By Aug. 12, I already had solid documentation that at least one thing circulating in the media and on blogs was flat wrong: that the parents had not reported the child missing for 10 days. Not long after, I was able to nail down another misreported "fact," that the child's note left to her parents had not been given to police. Neither of those things are true.

Why are those relatively mundane facts important? They are important because the person reporting them couldn't possibly know those things, yet so-called adults surrounding Rifqa eagerly passed those things on to media without analysis, one imagines, because they served to paint the child's parents in a bad light.

Knowing that the key facts first presented in Orlando were just plain wrong, and almost inexplicably wrong given that neither claim could possibly be known to anyone in Florida, I continued with my sense that something was "off" here, and kept digging.

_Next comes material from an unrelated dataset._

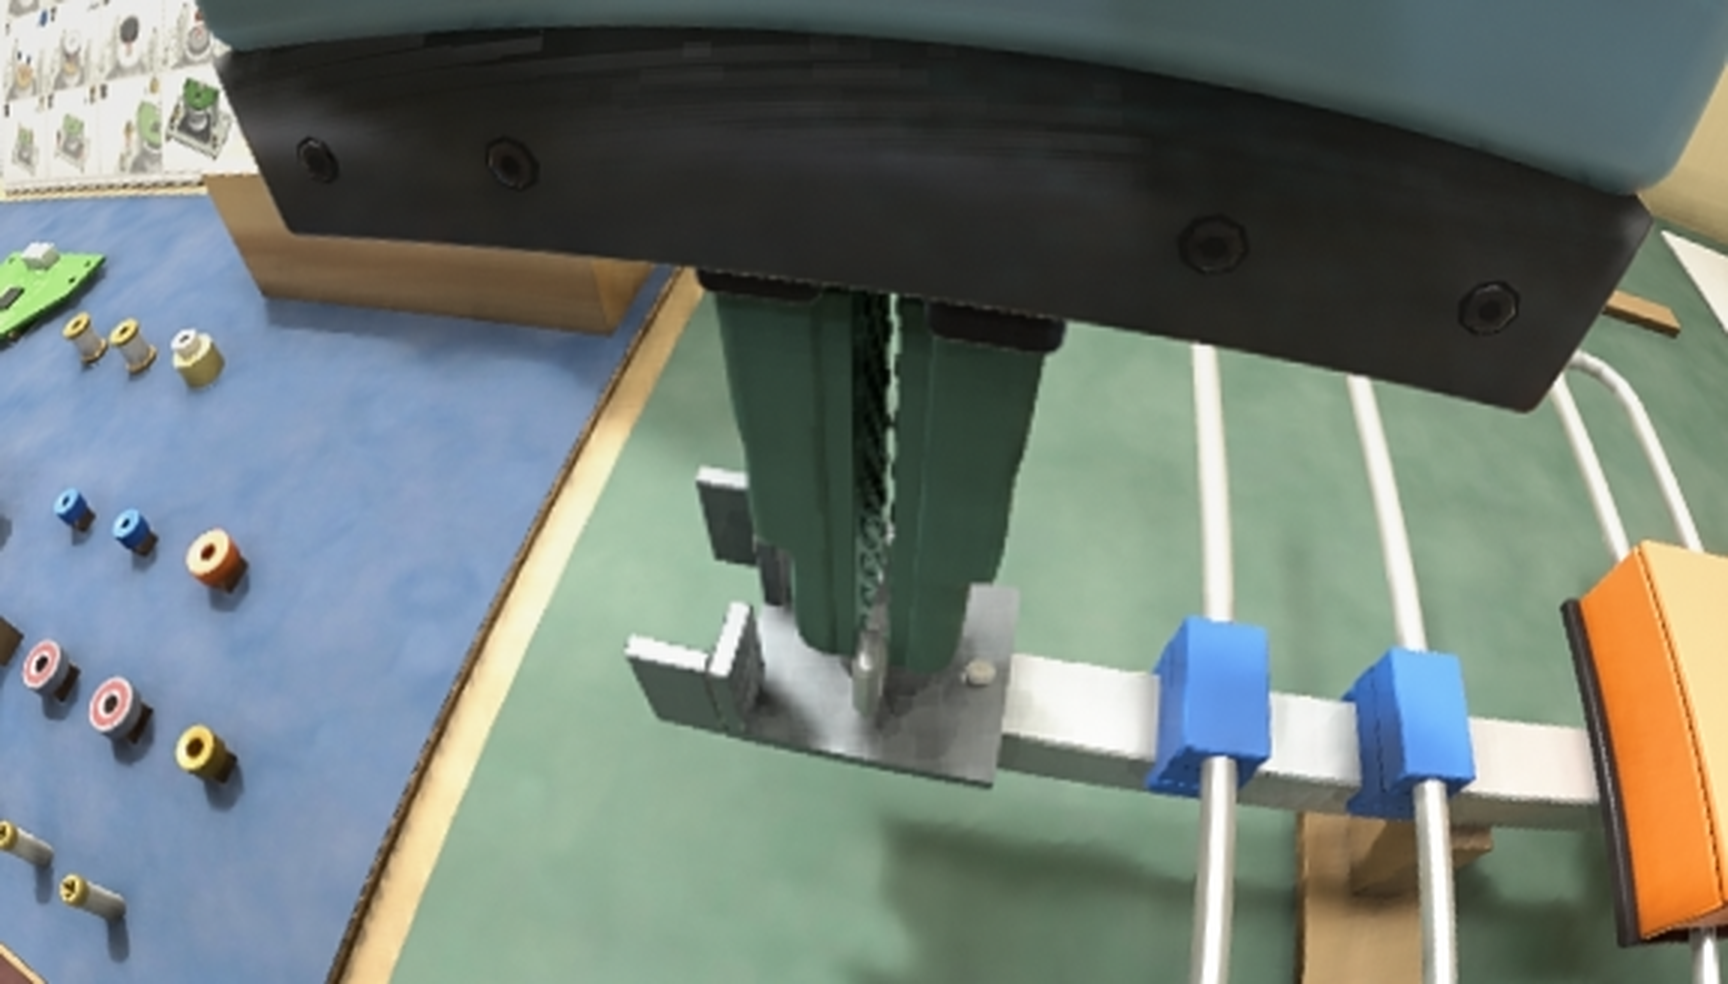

I was annoyed as a Christian, as an officer of the court and as a litigator (in that order) that many with whom I agree on many issues were so willing to disregard the notion that a parent has the right in this country to raise and influence a child without governmental interference, unless there is evidence of abuse or neglect that is credible and not based on stereotypes or based on the beliefs or actions of what people who are not the parents might think, feel or do.

Consider this: A minor goes missing; an Amber Alert is issued; law enforcement officials develop information; that information brings police to a lead; that lead actually has knowledge of where the child is; despite the fact that the lead initially denies his knowledge of where the child is, police are able to put that together with a call to the National Center for Missing and Endangered Children, and then they find the missing child. … Yet the response of certain people involved with this case is to be outraged that the police did their jobs. Something is "off."

Then came the FDLE report executive summary. It's out there now. It confirms things I already knew. When Mohamed Bary personally showed me photographs of his daughter in a cheerleader outfit when we met for the second time on Aug. 21 (he had driven from Ohio to Florida twice to attend court hearings), I knew that claims that he had no idea that his child was a Westernized and normal high school student were nonsense.

Reading the FDLE report, I now have confirmation of several things I'd developed information about. I am no longer involved with this case as an attorney. It would be improper by my writing to interfere with the Barys' new attorneys and how they want to proceed. Suffice it to say that a growing list of otherwise uninterested people would have to be lying in order for what you think is true about this case to be true.

To my Christian readers I say that most of you likely had a heartfelt desire to protect a new convert to our faith. I can't fault you there. Quite frankly I am happy that the child knows Jesus, but that is a personal feeling and not relevant to my previous job of defending these parents from the power of the state to take their family apart.

Please recognize that the Lord is not so powerless as to need people to hide information, to embellish facts, or to give false witness in order to advance Christ's kingdom. You homeschoolers in particular ought to pause and weigh the power of the state to take your child into foster care against your feelings on this case and whether or not you would wish to be afforded a competent defense should religious biases be used against you some day.

To any readers who may be of the People for the American Way variety who blog about the hypocrisy of Christians, I simply present myself, an evangelical Christian who believes in facts and law and has extended himself far out on a limb before his peers on behalf of Rifqa's mother.

To any readers who may be Muslim, do not allow your reading of certain blogs to taint your feelings toward your Christian neighbors.

And to Rifqa, one year younger than my older child, I say that as a father and as a Christian, and as your mother's former attorney, I care about you and have since Aug. 10. God bless you, and I believe that all things will work together for good.

Craig McCarthy, a graduate of West Point and Florida State Law School, was the court-appointed attorney for Rifqa Bary's mother for the first several weeks of this case.